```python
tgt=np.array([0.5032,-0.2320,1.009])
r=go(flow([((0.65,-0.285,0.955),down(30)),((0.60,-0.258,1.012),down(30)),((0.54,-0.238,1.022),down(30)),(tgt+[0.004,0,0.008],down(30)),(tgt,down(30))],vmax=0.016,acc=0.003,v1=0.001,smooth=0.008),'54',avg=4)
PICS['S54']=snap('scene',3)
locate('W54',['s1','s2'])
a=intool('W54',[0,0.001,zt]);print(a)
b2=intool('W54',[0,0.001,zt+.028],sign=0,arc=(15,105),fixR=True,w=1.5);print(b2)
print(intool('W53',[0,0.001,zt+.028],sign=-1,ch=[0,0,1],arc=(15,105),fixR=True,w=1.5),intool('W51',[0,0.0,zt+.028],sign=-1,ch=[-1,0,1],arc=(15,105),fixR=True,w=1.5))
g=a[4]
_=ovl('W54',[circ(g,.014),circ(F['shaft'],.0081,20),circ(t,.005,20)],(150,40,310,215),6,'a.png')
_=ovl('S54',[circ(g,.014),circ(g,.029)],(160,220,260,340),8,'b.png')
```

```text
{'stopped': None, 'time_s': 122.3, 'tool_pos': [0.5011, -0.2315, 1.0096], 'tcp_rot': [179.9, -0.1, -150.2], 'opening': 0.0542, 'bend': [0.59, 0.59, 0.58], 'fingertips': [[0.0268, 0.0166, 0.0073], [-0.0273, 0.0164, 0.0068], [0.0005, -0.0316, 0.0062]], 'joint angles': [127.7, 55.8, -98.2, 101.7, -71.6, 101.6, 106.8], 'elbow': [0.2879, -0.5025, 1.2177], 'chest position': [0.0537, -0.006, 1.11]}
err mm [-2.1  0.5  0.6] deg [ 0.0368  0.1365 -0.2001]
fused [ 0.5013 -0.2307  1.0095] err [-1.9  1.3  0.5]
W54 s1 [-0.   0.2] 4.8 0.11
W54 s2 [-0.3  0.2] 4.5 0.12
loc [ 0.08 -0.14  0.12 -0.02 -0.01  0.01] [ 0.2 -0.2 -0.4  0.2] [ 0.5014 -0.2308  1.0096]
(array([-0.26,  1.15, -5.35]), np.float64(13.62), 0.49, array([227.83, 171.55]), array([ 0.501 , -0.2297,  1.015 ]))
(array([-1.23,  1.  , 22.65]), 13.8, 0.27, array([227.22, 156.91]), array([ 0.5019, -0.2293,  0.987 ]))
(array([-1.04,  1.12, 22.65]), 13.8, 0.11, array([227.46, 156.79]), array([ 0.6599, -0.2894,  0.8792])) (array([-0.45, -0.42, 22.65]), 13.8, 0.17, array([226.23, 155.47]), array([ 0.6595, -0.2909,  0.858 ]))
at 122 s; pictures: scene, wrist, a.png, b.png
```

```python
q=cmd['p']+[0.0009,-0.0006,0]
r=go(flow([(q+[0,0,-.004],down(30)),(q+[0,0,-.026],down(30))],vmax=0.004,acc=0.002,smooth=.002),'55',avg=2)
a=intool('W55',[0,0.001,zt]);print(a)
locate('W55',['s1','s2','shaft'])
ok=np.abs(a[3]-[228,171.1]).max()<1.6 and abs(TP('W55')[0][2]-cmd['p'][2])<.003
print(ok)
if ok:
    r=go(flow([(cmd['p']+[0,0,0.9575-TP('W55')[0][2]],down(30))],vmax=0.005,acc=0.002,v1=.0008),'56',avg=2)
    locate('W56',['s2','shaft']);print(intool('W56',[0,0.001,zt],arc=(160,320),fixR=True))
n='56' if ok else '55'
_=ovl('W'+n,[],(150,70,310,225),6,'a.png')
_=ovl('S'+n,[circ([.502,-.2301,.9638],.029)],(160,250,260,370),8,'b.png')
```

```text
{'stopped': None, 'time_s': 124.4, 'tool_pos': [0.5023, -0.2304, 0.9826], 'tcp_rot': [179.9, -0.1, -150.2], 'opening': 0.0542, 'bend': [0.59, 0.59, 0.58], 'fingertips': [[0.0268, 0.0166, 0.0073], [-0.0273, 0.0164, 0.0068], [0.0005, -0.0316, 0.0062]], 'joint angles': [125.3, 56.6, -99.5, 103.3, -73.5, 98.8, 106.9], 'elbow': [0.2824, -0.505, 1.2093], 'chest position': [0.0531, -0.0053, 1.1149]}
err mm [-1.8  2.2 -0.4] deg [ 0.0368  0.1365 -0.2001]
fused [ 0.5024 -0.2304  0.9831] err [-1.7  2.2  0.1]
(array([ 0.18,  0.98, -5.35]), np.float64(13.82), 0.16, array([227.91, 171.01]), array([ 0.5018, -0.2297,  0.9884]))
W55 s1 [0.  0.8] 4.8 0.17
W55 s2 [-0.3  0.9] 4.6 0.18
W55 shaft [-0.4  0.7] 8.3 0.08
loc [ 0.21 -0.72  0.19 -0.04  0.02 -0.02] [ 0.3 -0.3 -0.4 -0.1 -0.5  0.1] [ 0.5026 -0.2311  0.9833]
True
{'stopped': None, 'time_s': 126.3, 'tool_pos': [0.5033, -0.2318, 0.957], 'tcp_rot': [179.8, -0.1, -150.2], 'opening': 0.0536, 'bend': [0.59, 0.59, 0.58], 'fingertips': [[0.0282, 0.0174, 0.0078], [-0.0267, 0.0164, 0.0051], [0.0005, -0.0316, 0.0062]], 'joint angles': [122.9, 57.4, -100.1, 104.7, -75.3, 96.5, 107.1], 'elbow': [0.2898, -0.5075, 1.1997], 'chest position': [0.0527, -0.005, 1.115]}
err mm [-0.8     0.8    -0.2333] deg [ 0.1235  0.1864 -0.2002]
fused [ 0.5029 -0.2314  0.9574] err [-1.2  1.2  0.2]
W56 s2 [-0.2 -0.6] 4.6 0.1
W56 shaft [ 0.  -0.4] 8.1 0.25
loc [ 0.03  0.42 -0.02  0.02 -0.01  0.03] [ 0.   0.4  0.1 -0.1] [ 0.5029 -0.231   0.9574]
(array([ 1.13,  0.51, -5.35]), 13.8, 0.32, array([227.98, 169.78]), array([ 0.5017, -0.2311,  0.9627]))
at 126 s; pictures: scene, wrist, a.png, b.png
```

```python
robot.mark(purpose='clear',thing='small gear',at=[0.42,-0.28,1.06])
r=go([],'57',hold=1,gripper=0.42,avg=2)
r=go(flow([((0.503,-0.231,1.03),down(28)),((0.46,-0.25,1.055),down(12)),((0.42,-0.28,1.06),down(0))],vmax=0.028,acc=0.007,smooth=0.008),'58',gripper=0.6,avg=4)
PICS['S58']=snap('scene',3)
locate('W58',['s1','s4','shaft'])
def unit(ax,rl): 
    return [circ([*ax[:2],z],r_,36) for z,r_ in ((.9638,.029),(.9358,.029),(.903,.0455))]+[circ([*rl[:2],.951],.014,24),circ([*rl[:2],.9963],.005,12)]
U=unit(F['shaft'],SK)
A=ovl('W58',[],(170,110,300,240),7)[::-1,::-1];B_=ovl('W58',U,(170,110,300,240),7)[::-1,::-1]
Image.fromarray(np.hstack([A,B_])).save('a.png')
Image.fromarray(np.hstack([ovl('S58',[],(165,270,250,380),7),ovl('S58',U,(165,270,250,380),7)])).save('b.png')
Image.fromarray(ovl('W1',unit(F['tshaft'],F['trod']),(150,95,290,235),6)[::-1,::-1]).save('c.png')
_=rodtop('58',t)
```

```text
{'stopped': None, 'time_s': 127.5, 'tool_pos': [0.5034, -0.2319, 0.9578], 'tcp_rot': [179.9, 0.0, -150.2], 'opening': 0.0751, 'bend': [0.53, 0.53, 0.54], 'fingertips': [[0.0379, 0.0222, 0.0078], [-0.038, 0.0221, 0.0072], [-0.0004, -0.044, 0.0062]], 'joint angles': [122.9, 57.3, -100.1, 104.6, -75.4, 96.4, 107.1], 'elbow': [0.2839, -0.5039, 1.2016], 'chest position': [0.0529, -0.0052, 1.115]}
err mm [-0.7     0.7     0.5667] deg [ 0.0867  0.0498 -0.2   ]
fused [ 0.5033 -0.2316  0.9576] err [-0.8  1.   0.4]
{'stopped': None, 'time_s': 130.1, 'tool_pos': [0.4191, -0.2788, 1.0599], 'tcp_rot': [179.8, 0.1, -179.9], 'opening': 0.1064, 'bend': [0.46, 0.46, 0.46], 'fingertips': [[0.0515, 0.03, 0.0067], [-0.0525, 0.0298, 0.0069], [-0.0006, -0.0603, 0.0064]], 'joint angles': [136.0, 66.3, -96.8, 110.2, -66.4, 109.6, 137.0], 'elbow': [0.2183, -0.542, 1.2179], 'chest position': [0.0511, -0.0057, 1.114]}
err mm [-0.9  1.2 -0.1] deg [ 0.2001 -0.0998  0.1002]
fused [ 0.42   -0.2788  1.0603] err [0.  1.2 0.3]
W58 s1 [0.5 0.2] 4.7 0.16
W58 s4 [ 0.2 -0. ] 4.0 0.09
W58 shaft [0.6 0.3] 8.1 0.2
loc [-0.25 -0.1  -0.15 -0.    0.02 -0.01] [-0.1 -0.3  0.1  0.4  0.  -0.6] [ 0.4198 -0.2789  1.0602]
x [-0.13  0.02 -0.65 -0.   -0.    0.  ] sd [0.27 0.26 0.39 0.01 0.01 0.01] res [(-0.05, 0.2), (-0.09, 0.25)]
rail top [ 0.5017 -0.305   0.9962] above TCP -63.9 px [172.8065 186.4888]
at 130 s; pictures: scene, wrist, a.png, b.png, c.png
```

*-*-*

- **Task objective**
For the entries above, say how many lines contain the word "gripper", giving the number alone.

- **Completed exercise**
2